Der Grund, weshalb Marten Blankesteijn auf die Idee mit dem digitalen Zeitungskiosk kam, ist ziemlich simpel: weil keiner seiner Freunde mehr gedruckte Zeitungen liest. Blankesteijn ist 28 Jahre alt und Journalist, er hat also noch ein paar Jahrzehnte vor sich, in denen er Geld verdienen muss – und er will das mit Journalismus tun. 2013 hat der Niederländer Blendle gegründet: eine Onlineplattform, auf der Nutzer Artikel einzeln lesen können – und für die sie zahlen. Jetzt gibt es diese Plattform auch in Deutschland, 37 Zeitungen und Zeitschriften machen mit, darunter auch die ZEIT.

Es ist ein weiterer Versuch, Paid Content massentauglich zu machen. Die Frage, wie sich Journalismus in Zukunft finanzieren lässt, ist alles andere als neu. Neu ist, dass sich nicht nur Verlage damit auseinandersetzen, sondern vermehrt auch andere Unternehmen. Blendle ist nicht allein, die Konkurrenten heißen Readly oder Pocketstory. Und auch große Konzerne mischen mit: Anfang des Monats verkündete Apple, im Herbst Apple News zu starten: quasi ein iTunes für Artikel. Vorerst soll es die Lese-App in den USA und Australien geben. Mit dabei sind unter anderem die New York Times, CNN und Bloomberg.

Die Verlage haben es versäumt, sich ihre Inhalte im Netz bezahlen zu lassen. Das umzukehren wird schwer. Doch es ist nötig. Denn Werbung allein ist keine Lösung, vor allem nicht, seit es Ad-Blocker gibt, mit denen sich Werbung ausblenden lässt. Einer aktuellen Studie zufolge nutzt sie schon fast jeder zweite US-Amerikaner. Apple wird mit dem nächsten Update seines Mobil-Betriebssystems iOS erstmals Ad-Blocker auf iPhones möglich machen.

2011 versuchte das Unternehmen Piano Media, in mehreren osteuropäischen Ländern Bezahlmodelle zu etablieren, alle Verlage sollten mitmachen. In der Slowakei, Slowenien und Polen funktionierte das anfangs auch noch, in anderen Staaten dagegen nicht. Heute verdient Piano Media sein Geld mit herkömmlichen Bezahlschranken.

In Deutschland lassen sich etwas mehr als hundert Verlage Artikel bezahlen, die Modelle sind unterschiedlich. "Die meisten Paywalls sind schrecklich", sagt Blendle-Gründer Blankesteijn. Viel zu kompliziert, das schrecke Nutzer ab. Plattformen wie seine haben einen anderen Ansatz: Nutzer können online durch Zeitschriften und Zeitungen blättern und Artikel anlesen. Gefällt ihnen einer, können sie ihn kaufen. Wie bei Zalando gibt es sogar eine Geld-zurück-Garantie, wenn einem ein Artikel nicht gefällt. Wie teuer ein Artikel ist, das entscheidet der jeweilige Verlag. Er bekommt 70 Prozent des Betrages. Blendle erhält 30 Prozent.

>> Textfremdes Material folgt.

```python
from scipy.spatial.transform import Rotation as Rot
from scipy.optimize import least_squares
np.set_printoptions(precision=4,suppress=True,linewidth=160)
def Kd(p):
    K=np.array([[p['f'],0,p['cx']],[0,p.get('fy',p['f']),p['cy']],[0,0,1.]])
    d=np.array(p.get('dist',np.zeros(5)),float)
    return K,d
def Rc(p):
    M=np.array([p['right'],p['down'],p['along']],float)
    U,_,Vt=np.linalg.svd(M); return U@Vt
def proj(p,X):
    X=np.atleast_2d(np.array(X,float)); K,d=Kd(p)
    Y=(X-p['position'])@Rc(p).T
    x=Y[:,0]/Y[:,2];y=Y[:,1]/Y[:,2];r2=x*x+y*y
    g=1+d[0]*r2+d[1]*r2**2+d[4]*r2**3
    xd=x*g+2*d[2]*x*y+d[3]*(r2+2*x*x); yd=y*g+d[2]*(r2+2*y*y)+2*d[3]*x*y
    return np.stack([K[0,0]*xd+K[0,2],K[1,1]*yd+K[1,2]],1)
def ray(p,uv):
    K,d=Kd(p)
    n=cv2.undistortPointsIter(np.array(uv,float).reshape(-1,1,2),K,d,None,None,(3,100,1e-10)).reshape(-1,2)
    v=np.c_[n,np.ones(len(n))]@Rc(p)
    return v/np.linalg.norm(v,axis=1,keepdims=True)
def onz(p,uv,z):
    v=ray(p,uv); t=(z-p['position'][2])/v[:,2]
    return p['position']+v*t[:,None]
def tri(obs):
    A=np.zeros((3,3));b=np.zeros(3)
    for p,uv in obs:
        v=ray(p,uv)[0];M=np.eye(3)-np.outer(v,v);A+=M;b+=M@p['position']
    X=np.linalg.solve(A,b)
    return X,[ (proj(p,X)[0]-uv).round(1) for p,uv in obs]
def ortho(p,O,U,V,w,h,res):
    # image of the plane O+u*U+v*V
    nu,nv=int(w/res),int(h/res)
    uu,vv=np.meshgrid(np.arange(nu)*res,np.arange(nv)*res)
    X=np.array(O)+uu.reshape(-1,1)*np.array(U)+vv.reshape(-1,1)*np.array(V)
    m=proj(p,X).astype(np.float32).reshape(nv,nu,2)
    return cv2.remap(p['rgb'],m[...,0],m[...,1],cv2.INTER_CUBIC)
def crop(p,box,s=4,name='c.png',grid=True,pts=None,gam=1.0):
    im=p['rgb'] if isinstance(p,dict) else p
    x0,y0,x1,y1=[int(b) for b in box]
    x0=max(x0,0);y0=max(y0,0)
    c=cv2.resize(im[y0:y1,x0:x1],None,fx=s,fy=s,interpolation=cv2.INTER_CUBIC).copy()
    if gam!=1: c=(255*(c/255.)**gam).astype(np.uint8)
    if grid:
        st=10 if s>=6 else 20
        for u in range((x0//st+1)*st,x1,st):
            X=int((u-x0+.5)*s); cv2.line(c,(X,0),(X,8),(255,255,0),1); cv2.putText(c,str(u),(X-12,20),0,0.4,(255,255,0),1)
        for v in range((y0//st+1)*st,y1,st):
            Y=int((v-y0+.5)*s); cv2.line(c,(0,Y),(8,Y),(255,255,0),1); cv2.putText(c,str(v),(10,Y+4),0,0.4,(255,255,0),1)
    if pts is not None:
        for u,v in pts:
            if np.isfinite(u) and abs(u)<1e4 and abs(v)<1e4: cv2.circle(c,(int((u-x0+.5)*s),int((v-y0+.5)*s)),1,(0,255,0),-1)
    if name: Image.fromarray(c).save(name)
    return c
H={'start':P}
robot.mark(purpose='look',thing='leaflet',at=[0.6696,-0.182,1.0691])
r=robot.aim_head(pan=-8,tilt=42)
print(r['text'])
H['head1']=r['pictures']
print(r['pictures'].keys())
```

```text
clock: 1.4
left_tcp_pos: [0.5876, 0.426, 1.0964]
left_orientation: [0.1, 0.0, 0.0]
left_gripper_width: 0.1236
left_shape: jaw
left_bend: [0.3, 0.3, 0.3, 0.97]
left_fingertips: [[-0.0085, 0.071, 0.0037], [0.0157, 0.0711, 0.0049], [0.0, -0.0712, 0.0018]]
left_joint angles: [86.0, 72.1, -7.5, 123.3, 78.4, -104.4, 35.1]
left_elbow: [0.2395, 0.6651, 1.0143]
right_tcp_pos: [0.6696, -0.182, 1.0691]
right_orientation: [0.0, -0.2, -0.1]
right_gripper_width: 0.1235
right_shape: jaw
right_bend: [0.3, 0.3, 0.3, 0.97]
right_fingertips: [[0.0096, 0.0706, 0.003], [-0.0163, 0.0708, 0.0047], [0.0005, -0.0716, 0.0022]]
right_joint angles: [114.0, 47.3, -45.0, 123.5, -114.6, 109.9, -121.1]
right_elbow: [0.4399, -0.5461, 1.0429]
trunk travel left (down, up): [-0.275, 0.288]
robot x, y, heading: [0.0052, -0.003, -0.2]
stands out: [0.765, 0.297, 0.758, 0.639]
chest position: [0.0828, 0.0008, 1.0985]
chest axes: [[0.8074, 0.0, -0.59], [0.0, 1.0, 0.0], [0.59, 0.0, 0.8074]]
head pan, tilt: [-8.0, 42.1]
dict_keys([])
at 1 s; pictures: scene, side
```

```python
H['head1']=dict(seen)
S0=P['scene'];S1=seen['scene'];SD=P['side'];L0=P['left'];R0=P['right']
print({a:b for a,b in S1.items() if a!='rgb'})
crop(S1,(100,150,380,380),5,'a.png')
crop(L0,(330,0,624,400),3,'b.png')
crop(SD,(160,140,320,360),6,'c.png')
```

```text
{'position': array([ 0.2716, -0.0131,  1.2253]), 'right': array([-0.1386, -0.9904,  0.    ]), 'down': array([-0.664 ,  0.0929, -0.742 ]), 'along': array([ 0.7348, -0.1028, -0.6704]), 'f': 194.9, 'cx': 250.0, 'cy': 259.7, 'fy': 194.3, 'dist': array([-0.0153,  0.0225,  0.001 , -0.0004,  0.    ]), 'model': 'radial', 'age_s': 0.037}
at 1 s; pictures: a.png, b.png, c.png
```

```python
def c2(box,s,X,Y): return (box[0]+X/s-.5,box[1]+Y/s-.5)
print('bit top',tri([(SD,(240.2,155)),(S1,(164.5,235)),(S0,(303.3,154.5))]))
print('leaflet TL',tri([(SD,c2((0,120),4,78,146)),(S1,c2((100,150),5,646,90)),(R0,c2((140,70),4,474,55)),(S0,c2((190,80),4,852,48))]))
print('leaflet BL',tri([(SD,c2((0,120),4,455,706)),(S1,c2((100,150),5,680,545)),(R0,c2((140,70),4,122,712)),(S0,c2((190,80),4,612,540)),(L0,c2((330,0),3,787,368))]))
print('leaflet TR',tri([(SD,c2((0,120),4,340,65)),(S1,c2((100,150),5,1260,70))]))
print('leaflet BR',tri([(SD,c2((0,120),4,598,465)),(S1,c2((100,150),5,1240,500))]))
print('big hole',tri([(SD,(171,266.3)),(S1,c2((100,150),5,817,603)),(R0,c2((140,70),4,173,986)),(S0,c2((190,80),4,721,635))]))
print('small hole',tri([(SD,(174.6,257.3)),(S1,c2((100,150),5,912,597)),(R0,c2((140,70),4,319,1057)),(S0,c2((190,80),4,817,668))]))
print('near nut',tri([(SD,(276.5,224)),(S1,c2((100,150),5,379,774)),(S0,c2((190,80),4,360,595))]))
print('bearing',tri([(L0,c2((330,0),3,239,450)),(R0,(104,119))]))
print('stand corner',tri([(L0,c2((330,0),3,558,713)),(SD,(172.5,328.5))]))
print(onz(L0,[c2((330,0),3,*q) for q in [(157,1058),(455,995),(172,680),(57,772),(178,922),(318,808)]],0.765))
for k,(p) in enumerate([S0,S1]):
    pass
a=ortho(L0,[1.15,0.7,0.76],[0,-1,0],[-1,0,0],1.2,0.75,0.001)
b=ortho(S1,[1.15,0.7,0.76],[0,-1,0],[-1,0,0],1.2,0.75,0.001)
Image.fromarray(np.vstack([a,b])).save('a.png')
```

Kritiker sagen, dass eine Marke durch so einen digitalen Kiosk verwässere. Kunden kauften schließlich nicht mehr eine bestimmte Zeitung, sondern einen Artikel zu einem bestimmten Thema.

André Hellmann von der Karlsruher Strategieberatung netzstrategen macht sich da keine Sorgen. Eine Lösung seien Plattformen wie Blendle aber nicht. "Die haben kaum Reichweite, und ich sehe auch nicht, wie sie die ausbauen wollen." Apple sei da schon ein Player anderen Kalibers. Vor Apple News habe er Respekt.

Apple und andere Konzerne wie Facebook und Google bemühen sich um den Journalismus – nicht unbedingt deshalb, weil sie ihn an sich für wichtig erachten, sondern vor allem, um ihr eigenes Geschäft am Laufen zu halten. Apples Stärke etwa sind Endgeräte, und die müssen mit Leben gefüllt werden. Das kann Musik sein oder die eigene Pulsfrequenz. Oder eben Reportagen. Am Wochenende hat Apple eine Stelle ausgeschrieben: Der Konzern sucht Redakteure. Die sollen die "guten Artikel hochwertiger Verlage" finden. Damit die Leser zu Apple News kommen.